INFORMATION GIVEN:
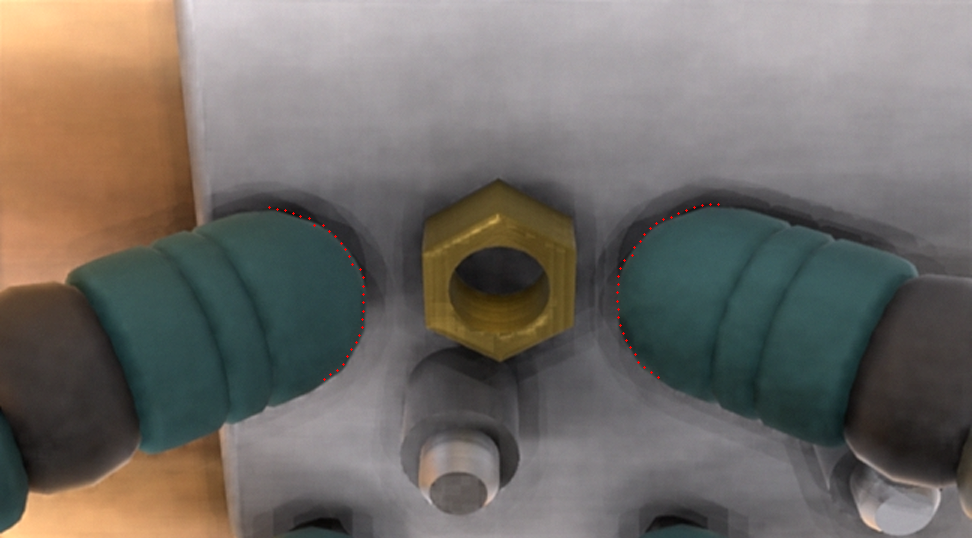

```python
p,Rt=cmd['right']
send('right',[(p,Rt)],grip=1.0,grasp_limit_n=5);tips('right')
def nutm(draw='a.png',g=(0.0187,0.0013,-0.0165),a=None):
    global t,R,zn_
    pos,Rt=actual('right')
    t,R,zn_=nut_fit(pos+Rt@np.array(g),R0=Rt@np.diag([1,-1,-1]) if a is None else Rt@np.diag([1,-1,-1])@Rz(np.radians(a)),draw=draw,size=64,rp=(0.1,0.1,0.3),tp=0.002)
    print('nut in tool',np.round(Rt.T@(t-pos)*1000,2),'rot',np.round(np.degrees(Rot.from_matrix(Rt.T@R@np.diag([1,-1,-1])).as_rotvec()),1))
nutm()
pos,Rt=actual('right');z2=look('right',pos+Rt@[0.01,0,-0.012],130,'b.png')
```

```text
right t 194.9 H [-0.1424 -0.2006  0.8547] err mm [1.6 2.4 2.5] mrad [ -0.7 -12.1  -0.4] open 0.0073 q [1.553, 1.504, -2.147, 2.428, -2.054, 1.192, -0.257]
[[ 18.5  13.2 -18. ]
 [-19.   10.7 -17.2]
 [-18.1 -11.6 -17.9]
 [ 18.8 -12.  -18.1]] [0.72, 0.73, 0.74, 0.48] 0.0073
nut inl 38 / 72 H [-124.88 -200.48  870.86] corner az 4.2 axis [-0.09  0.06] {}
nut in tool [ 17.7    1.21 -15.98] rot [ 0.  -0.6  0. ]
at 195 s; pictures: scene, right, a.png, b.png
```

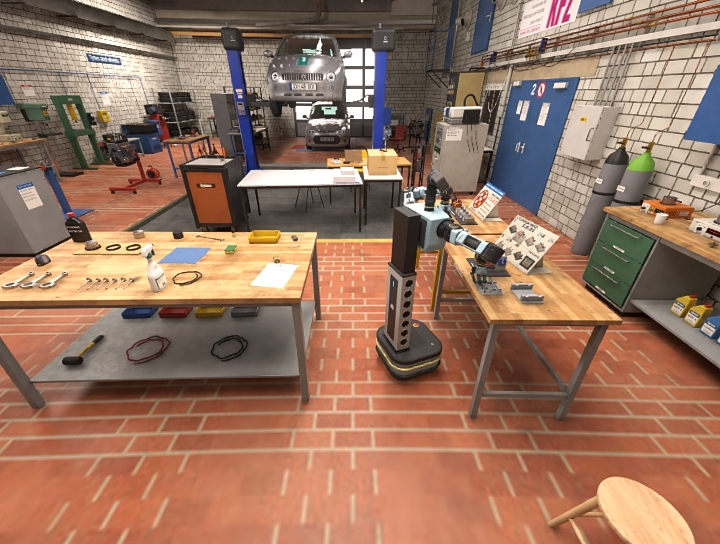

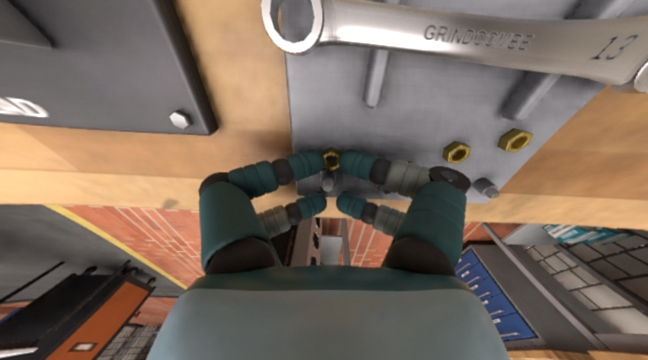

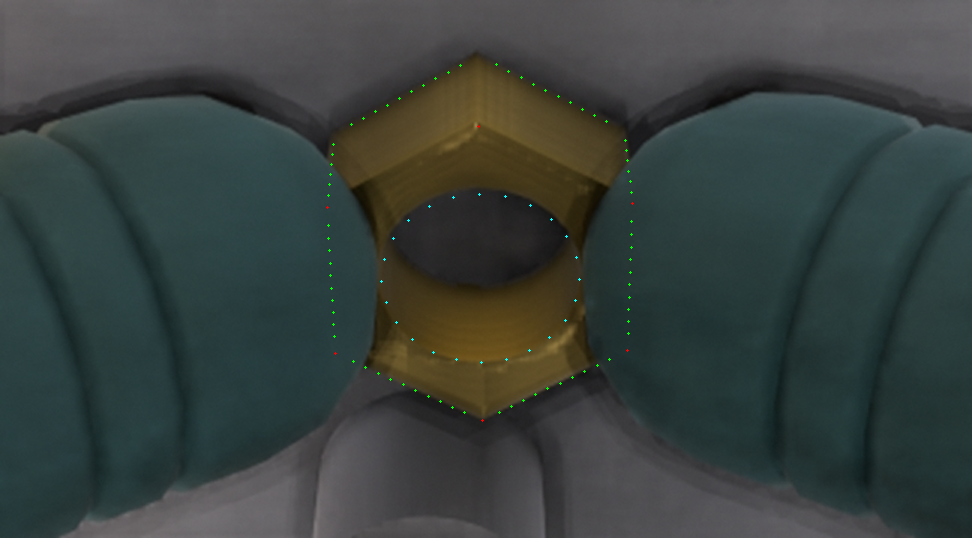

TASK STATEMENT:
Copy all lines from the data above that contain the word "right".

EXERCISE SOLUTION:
p,Rt=cmd['right']
send('right',[(p,Rt)],grip=1.0,grasp_limit_n=5);tips('right')
    pos,Rt=actual('right')
pos,Rt=actual('right');z2=look('right',pos+Rt@[0.01,0,-0.012],130,'b.png')
right t 194.9 H [-0.1424 -0.2006  0.8547] err mm [1.6 2.4 2.5] mrad [ -0.7 -12.1  -0.4] open 0.0073 q [1.553, 1.504, -2.147, 2.428, -2.054, 1.192, -0.257]
at 195 s; pictures: scene, right, a.png, b.png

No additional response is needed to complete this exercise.